Железнобокий не ответил. Он зачерпнул полную горсть воды и плеснул на лекаря.
– Уй-я!
– Весла в руки, – приказал князь, – и толкаем!
Варяги разобрали весла и пристроились пихать скедию – кто нос, кто корму, кто посередке.
Олег зашел в воду по пояс и уперся веслом в борт. Это было нетрудно, течение и само несло скедию, надо было только удерживать «Сокола» на курсе, чтобы кораблик не развернуло. И нужно было шагать, нащупывая босыми ногами дно, расшибая пальцы о камни, и удерживать тело от падения – Непр ощутимо толкал в спину. И еще одна нужда была в запасе – поглядывать на берег. Степь лежала вокруг. Дикое Поле. В любой момент из неприметной балки могли с визгом выметнуться печенеги, подло напасть, осыпать стрелами и скрыться, а тебе только и останется, что метаться по берегу в бессильной ярости. И хоронить потом павших.
– Выходит! – скомандовал Котян. – Сейчас четвертый – Айфор!

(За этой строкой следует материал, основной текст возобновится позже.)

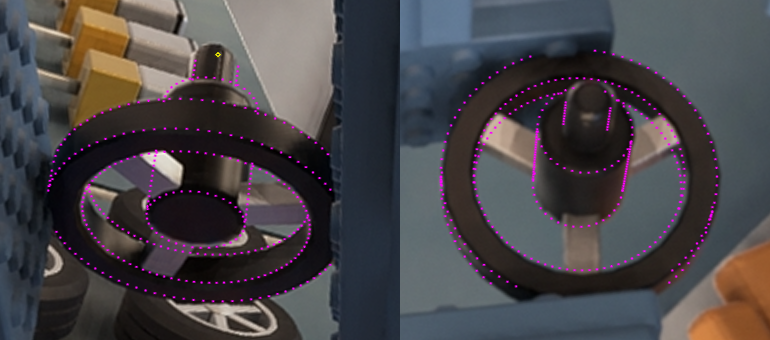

Айфор, или, как его звали славины, Ненасытец, был самым коварным. Но варяги настолько озябли и вымотались, что их уже ничто не могло взволновать, – хоть все водяные на них ополчись, они только отмахнутся от нечисти. Не до вас-де...
– Катки достат! – велел печенег-мореход.
Дрожа, растирая закоченевшее тело руками, члены экипажа перекидали на берег припасенные дубовые катки. Айфор обходят посуху, а плавсредство тащат волоком. Самое трудное – это выволочь скедию на берег, дальше будет полегче.
– Каток подставляй!
– Разом – взяли! Еще – взяли!
– Пошла! Наехала!
– Тяни!
– Толкай!
– Удерживай! Удерживай!
Сила и воля команды сработала – скедия, гудя днищем и струя воду на песок, выкатилась на берег. А теперь экипажу надо было сделать ровно шесть тысяч шагов, удерживая борта скедии. Вовремя подбирать катки за кормой и подставлять их с носа. И толкать. И тянуть. Удерживать. Подбирать. Подставлять.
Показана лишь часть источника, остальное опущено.